Induction of proinflammatory cytokine transcripts is abrogated in IL-1R null mutant mice after penetrating cortical injury. A, PCR cDNA products for IL-6, TNF-α, IL-1β, TGF-β, GM-CSF and glyceraldehyde-3-phosphate dehydrogenase (GAPDH) at the 18 hr time point after a penetrating cortical injury are shown. An ethidium-stained gel containing samples from three wild-type (WT) and three knock-out (KO) adult mice is depicted. Tissue from the nondamaged hemisphere as well as the lesioned hemisphere [stab wound (SW)] was analyzed by multiplex RT-PCR. This analysis revealed that the basal levels of IL-6 and IL-1 were much reduced in the IL-1R1 null mice compared with wild-type mice. After injury, the levels of these cytokine mRNAs increased in both strains of mice, although they did not increase to the same levels in the IL-1R1 null mice. The respective sizes of the PCR products are shown in Table 1. B,³²P-labeled RT-PCR analysis of IL-6 mRNA transcripts was performed 18 hr after penetrating cortical injury. Tissue from the contralateral cortex (CC) as well as the stab wound (SW) from three wild-type and three IL-1R1 null adult mice was analyzed. Values of IL-6 mRNA transcripts were normalized to cyclophilin from the same PCR and then expressed as percentage of the value obtained for the wild-type unlesioned cortex. Comparisons between groups were statistically different from each other; p < 0.0001 as determined by ANOVA followed by a t test with Bonferroni correction, with the exception of the KO-CC versus the KO-SW, which was not statistically different.

Fig. 8.

The increase in NGF protein is slightly decreased but not delayed in IL-1R1 null mutant mice after a penetrating cortical injury. NGF levels were measured by two-site ELISA at 1, 3, or 7 d after injury in wild-type (WT) or IL-1R1 null mice. NGF protein levels were normalized to the level of total protein in each sample. As shown, NGF increased both in wild-type and in the IL-1R1 null mice, reaching a peak at 1 d after injury.
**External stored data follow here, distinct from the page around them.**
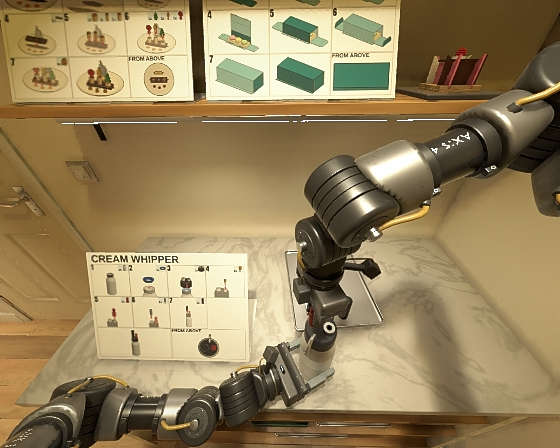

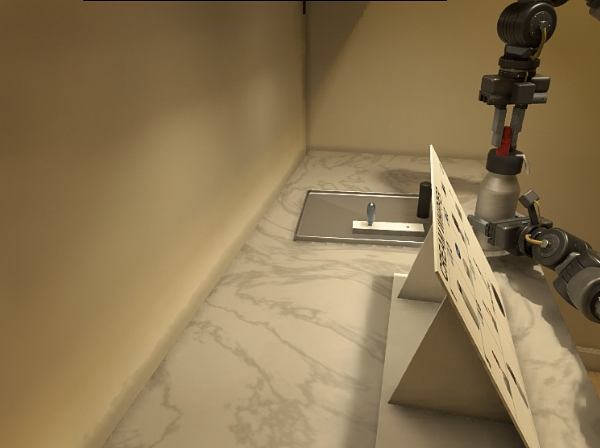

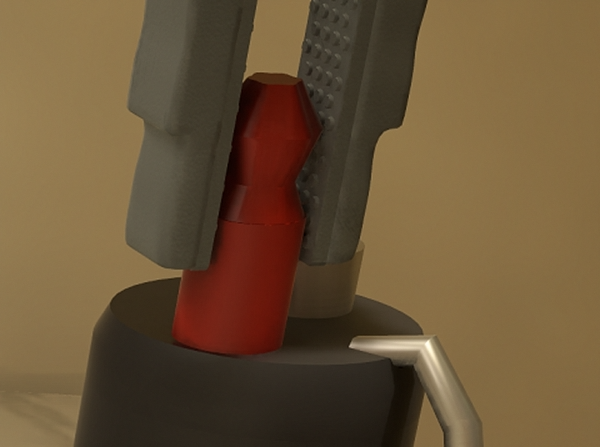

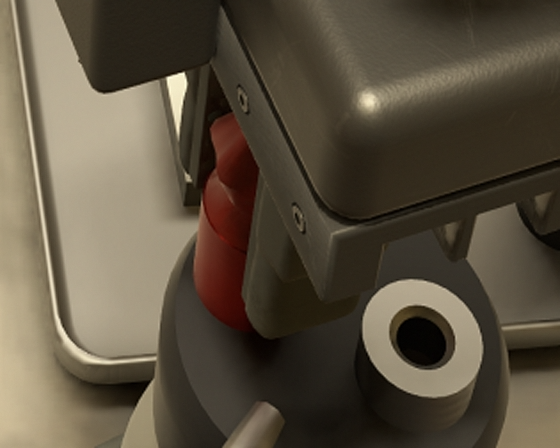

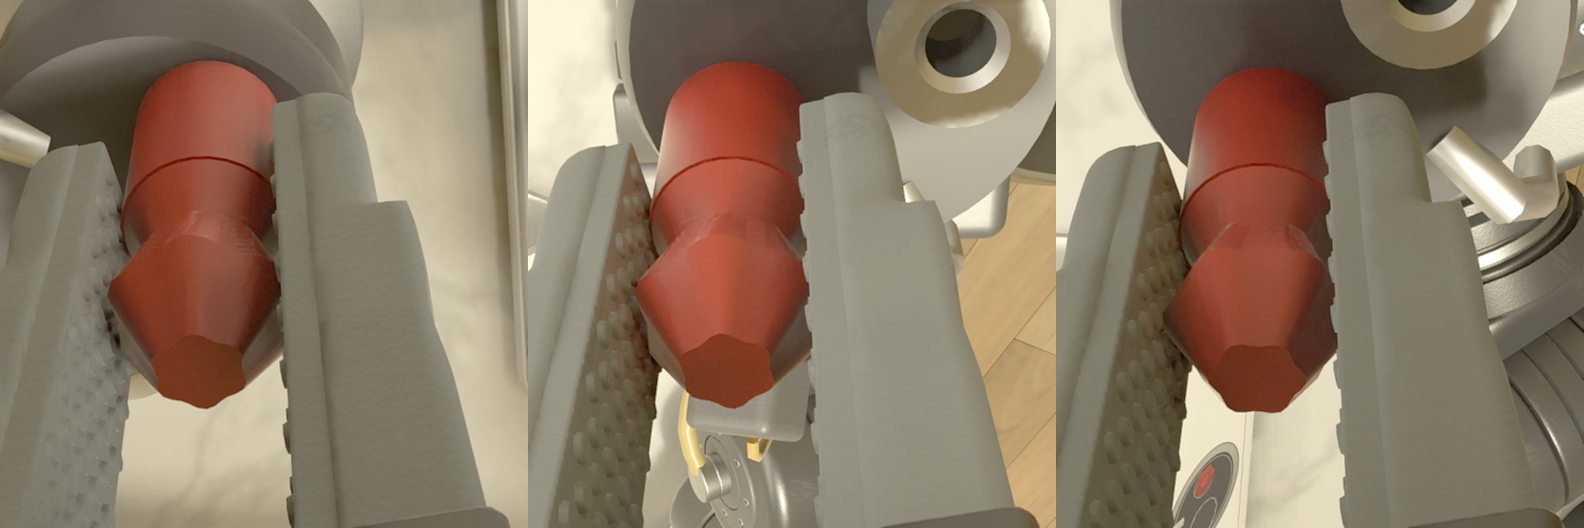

The levels in the receptor null mutants were 30% less than those in the wild-type animals; however, this difference was not statistically significant according to Student's t test. The increase in the IL-1R1 null also followed a normal time course.

Fig. 9.

IL-6-type cytokines activate astrocytes independent of IL-1R1 and TNF-αRp55. Adult IL-1R1/TNFα-Rp55 double null mice received an injection of 100 ng of rhCNTF into the neocortex. At 48 hr of survival, animals were perfused and processed for ISH with a ³⁵S-labeled antisense probe to GFAP or vimentin (VIM). After hybridization, the slides were exposed to autoradiographic film and exposed for 2 (GFAP) or 5 (vimentin) d. Photographs were taken of the autoradiographic films using bright-field illumination. Hybridization on the contralateral hemisphere, which received heat-inactivated CNTF, was not above basal levels.